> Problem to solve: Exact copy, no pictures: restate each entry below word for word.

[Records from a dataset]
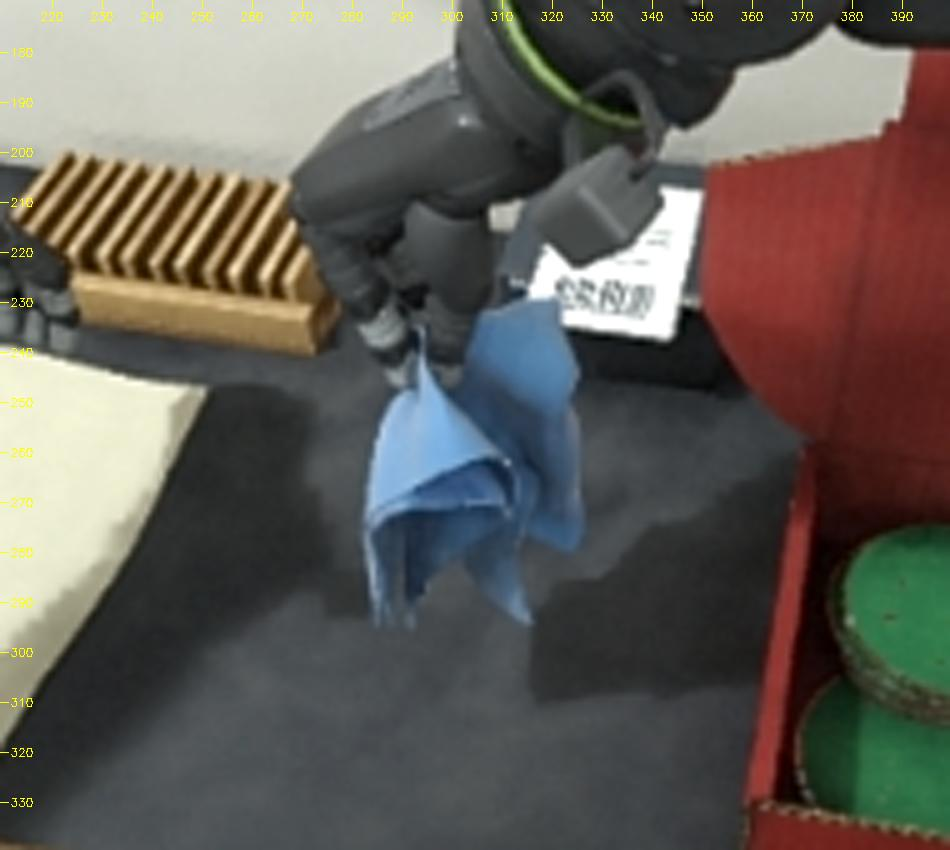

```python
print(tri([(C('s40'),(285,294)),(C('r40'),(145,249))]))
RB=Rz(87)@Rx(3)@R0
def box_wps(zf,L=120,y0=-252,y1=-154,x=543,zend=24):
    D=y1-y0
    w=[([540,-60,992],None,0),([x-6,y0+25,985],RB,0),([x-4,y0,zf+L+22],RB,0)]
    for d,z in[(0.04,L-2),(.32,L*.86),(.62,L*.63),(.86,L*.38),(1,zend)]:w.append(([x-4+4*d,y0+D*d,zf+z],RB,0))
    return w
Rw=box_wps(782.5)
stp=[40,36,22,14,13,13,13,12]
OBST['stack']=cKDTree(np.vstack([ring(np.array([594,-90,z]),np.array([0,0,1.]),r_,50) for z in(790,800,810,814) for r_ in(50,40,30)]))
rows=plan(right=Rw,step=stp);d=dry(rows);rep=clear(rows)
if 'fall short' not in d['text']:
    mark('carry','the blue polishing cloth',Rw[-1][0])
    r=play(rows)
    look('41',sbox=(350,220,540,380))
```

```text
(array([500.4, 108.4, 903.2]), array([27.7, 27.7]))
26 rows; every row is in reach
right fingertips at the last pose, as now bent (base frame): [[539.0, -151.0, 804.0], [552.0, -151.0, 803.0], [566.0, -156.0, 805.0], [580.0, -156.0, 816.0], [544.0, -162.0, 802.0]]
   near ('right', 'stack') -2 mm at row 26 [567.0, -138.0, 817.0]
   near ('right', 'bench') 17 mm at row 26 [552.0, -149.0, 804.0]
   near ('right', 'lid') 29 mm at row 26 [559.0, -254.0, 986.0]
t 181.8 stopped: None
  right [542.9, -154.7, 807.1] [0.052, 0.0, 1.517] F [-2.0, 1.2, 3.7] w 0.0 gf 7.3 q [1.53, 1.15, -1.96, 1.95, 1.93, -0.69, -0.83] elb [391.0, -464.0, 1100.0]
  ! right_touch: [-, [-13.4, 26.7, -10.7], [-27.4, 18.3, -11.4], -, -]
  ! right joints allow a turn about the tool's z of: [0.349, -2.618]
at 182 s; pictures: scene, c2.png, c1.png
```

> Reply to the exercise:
```python
print(tri([(C('s40'),(285,294)),(C('r40'),(145,249))]))
RB=Rz(87)@Rx(3)@R0
def box_wps(zf,L=120,y0=-252,y1=-154,x=543,zend=24):
    D=y1-y0
    w=[([540,-60,992],None,0),([x-6,y0+25,985],RB,0),([x-4,y0,zf+L+22],RB,0)]
    for d,z in[(0.04,L-2),(.32,L*.86),(.62,L*.63),(.86,L*.38),(1,zend)]:w.append(([x-4+4*d,y0+D*d,zf+z],RB,0))
    return w
Rw=box_wps(782.5)
stp=[40,36,22,14,13,13,13,12]
OBST['stack']=cKDTree(np.vstack([ring(np.array([594,-90,z]),np.array([0,0,1.]),r_,50) for z in(790,800,810,814) for r_ in(50,40,30)]))
rows=plan(right=Rw,step=stp);d=dry(rows);rep=clear(rows)
if 'fall short' not in d['text']:
    mark('carry','the blue polishing cloth',Rw[-1][0])
    r=play(rows)
    look('41',sbox=(350,220,540,380))
```

```text
(array([500.4, 108.4, 903.2]), array([27.7, 27.7]))
26 rows; every row is in reach
right fingertips at the last pose, as now bent (base frame): [[539.0, -151.0, 804.0], [552.0, -151.0, 803.0], [566.0, -156.0, 805.0], [580.0, -156.0, 816.0], [544.0, -162.0, 802.0]]
   near ('right', 'stack') -2 mm at row 26 [567.0, -138.0, 817.0]
   near ('right', 'bench') 17 mm at row 26 [552.0, -149.0, 804.0]
   near ('right', 'lid') 29 mm at row 26 [559.0, -254.0, 986.0]
t 181.8 stopped: None
  right [542.9, -154.7, 807.1] [0.052, 0.0, 1.517] F [-2.0, 1.2, 3.7] w 0.0 gf 7.3 q [1.53, 1.15, -1.96, 1.95, 1.93, -0.69, -0.83] elb [391.0, -464.0, 1100.0]
  ! right_touch: [-, [-13.4, 26.7, -10.7], [-27.4, 18.3, -11.4], -, -]
  ! right joints allow a turn about the tool's z of: [0.349, -2.618]
at 182 s; pictures: scene, c2.png, c1.png
```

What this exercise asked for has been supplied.